Stay-at-home orders have accelerated the pace of change in consumer buying patterns with shoppers spending more dollars online at the expense of brick-and-mortar retail. Companies of all sizes that are structured for online sales of consumer goods have gained. Locally, this also has moved supply-chain and logistics requirements front and center along with the need for access to the Southland’s giant twin seaports that lately are moving more cargo than ever.

Inbound container traffic in 2020 was up more than 25% through the Port of Los Angeles. The Port of Long Beach announced a November record for handling cargo, up 31% from a year ago. The surge follows a 12% reduction in overall port traffic in the first half and is testing the limits of dockside labor.
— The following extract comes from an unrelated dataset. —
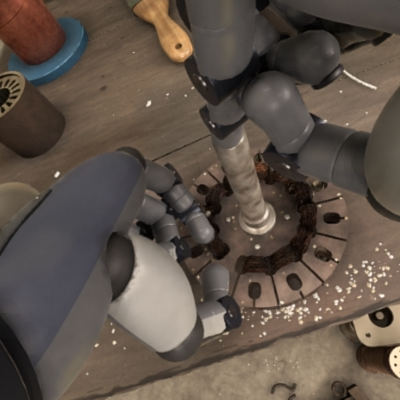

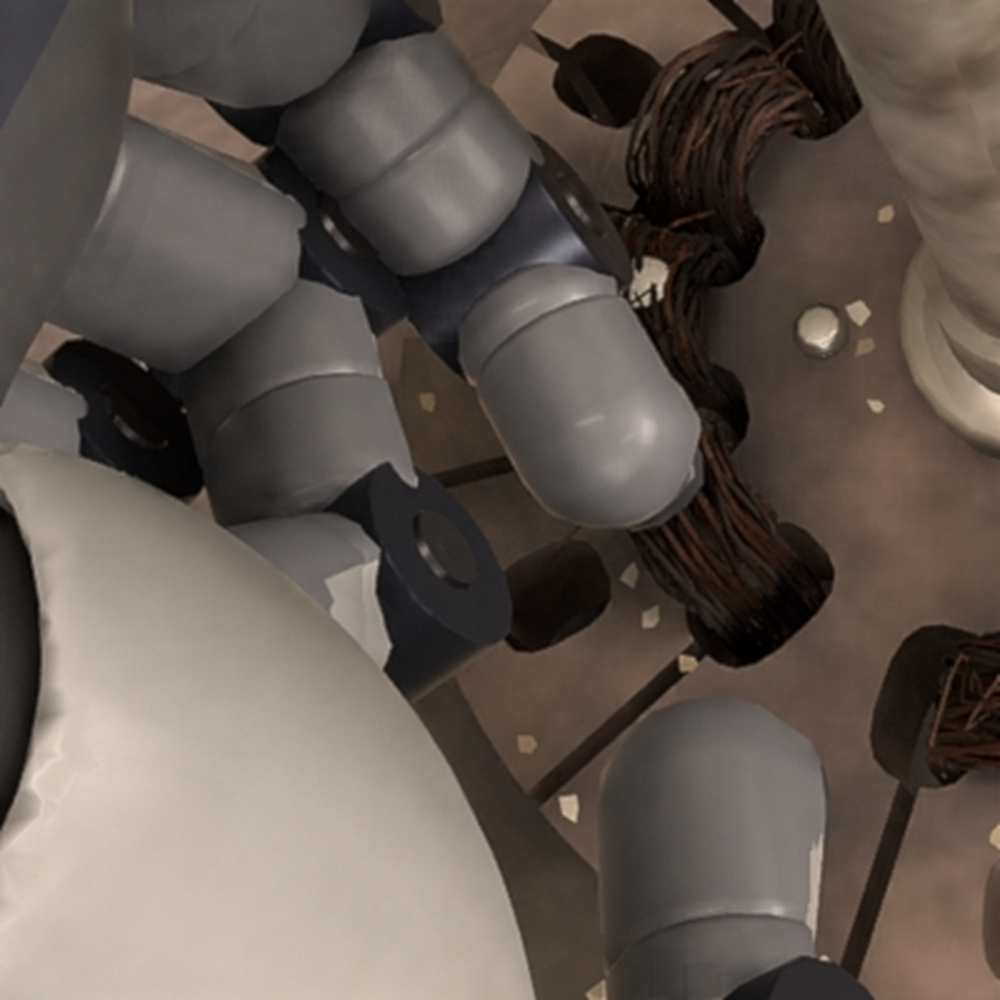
At year end a flotilla of anchored cargo vessels was facing lengthy delays for berth space.

One of the largest transactions of the year closed in Q4. Lee & Associates engineered the $63.2-million sale of the Orange County Register newspaper’s former printing plant to Amazon. The empty building will be razed to make way for a last-mile distribution facility.

Most of the annual growth was in North County, whose 116.7 million SF of inventory represents 42% of the county’s 275.2-million SF base. About 1.3 million SF of space was absorbed across nine cities in 2020 that include Anaheim, Buena Park, Fullerton, Brea and Placentia. Its vacancy rate at the end of Q4 was 2.3%, and year-over-year asking rents gained an average 14%.
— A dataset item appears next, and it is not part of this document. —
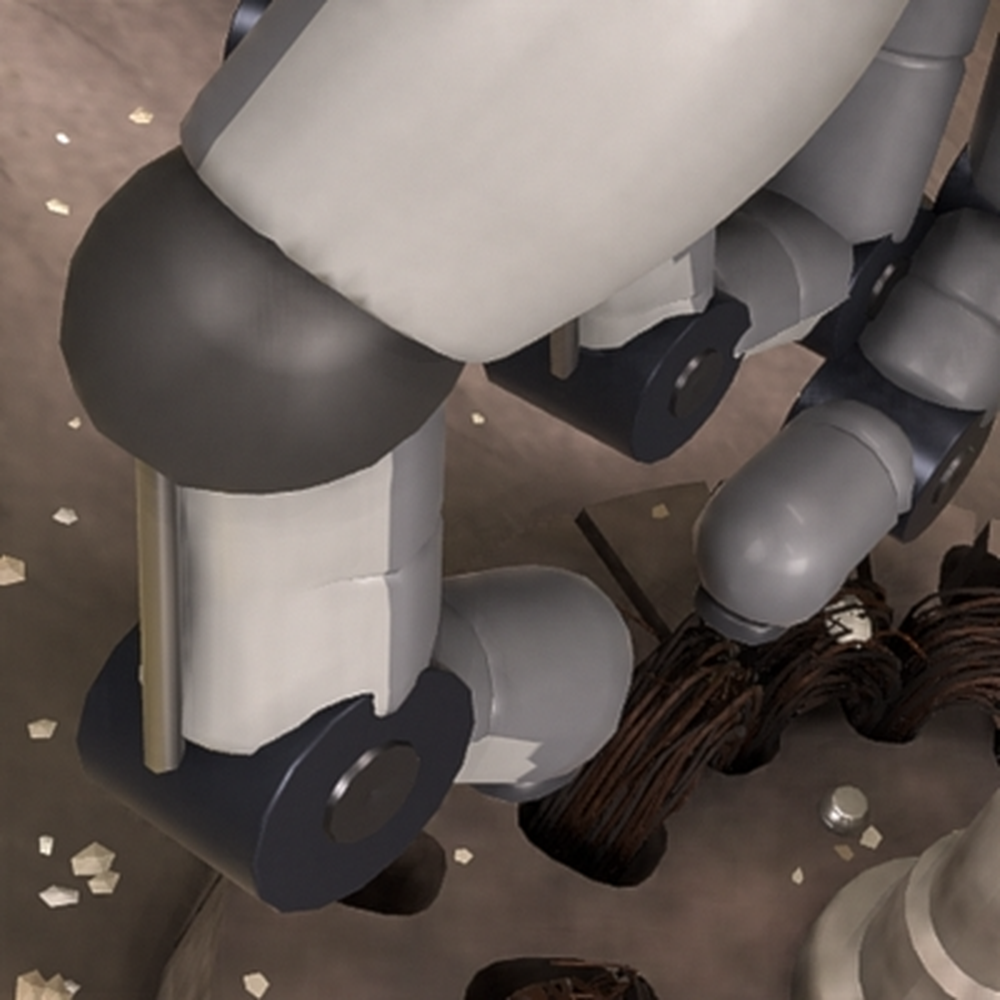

In spite of fourth-quarter negative absorption of 206,780 SF, net tenant demand in the 73-million-SF Airport submarket totaled 420,306 SF in 2020. The year-end vacancy rate was 3.5% throughout industrial neighborhoods in Costa Mesa, Fountain Valley, Irvine, Newport Beach, South Santa Ana and Tustin.

There was 234,433 SF of Q4 net absorption and 151,805 SF for the year in the 42.5-million-SF South County market. The year-end vacancy rate was 4.2% and average rents increased 5.5% in 2020.

The 197,775 SF of Q4 net absorption in West County failed to offset three previous quarters of contraction in which tenants shed 664,713 SF. The vacancy rate closed 2020 at 3.8%, up from 2.2% a year earlier. Average rents gained 3.4% for the year.